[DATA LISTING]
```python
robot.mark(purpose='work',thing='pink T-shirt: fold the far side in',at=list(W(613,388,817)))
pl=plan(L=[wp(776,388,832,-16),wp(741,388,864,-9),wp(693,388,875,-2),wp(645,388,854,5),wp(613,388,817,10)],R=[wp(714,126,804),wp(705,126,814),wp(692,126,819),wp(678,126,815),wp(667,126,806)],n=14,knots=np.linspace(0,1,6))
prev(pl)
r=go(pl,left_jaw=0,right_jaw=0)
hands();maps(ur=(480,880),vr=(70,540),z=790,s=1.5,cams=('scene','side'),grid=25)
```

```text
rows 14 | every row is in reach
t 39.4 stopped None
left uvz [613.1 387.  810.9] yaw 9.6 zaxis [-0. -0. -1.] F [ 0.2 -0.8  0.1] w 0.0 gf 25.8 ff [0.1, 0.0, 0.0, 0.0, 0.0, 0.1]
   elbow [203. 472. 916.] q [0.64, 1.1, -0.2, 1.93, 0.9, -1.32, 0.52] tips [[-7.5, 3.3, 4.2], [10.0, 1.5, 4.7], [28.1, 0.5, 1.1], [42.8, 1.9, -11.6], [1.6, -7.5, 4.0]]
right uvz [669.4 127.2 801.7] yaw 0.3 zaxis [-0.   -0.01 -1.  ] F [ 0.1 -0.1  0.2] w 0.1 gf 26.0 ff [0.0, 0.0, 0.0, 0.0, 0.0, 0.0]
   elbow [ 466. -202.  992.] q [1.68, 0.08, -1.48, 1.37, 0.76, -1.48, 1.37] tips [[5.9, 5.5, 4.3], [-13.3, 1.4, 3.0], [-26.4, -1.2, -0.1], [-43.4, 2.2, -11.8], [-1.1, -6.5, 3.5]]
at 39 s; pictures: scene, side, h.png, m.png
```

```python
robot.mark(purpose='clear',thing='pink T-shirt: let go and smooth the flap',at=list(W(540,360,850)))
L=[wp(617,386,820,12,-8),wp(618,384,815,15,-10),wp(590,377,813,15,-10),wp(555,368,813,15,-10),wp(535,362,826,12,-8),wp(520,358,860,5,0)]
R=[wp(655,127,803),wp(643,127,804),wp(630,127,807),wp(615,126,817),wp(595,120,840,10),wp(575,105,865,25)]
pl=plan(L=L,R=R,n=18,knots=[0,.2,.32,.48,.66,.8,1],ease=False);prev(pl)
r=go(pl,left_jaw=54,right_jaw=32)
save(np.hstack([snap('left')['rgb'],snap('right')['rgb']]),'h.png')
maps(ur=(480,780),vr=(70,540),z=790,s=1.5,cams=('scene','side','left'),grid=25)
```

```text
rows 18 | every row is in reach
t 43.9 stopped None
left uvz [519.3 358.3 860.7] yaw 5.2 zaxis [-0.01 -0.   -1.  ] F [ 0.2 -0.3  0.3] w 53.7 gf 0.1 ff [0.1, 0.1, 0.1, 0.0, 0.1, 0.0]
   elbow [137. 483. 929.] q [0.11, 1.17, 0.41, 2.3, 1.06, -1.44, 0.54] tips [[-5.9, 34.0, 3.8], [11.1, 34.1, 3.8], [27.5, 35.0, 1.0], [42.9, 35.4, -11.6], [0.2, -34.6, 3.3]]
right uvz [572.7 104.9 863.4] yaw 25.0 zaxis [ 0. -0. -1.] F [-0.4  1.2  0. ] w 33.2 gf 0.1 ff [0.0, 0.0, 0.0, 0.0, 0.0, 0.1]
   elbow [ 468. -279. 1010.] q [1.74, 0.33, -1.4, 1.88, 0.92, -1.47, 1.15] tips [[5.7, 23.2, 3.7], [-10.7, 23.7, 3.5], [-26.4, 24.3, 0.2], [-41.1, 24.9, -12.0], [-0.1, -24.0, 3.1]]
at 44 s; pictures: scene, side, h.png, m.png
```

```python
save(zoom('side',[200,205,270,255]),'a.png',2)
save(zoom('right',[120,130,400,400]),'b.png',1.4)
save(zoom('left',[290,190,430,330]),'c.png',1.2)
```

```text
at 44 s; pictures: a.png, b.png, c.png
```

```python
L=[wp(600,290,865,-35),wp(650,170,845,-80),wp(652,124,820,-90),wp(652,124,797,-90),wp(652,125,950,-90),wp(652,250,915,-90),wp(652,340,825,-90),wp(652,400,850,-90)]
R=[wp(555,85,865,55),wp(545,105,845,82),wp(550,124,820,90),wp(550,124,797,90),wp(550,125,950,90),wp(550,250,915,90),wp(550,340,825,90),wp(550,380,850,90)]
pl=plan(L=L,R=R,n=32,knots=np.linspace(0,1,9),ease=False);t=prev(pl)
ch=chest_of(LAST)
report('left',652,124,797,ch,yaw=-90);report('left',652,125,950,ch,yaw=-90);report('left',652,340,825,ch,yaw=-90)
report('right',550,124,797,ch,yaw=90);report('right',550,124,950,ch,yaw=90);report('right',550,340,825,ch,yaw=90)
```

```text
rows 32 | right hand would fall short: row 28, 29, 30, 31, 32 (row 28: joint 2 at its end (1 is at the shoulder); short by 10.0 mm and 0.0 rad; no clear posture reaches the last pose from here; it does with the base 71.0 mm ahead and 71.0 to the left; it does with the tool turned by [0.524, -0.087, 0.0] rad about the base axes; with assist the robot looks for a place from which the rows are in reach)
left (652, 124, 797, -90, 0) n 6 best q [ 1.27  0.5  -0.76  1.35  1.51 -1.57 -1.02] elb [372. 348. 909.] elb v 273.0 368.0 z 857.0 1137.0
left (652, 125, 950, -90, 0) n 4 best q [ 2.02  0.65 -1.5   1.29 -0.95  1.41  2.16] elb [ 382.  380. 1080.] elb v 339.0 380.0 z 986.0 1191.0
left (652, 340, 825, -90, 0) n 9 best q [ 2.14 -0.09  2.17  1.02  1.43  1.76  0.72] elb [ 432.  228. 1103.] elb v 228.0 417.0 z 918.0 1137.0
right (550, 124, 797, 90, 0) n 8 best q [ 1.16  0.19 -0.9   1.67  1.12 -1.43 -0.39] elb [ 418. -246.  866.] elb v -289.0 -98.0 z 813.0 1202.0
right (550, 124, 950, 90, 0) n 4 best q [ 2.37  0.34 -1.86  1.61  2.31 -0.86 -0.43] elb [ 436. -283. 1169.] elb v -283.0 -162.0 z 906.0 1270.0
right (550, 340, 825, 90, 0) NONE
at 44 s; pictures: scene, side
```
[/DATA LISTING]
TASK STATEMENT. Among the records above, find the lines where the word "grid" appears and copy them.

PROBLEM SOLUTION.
hands();maps(ur=(480,880),vr=(70,540),z=790,s=1.5,cams=('scene','side'),grid=25)
maps(ur=(480,780),vr=(70,540),z=790,s=1.5,cams=('scene','side','left'),grid=25)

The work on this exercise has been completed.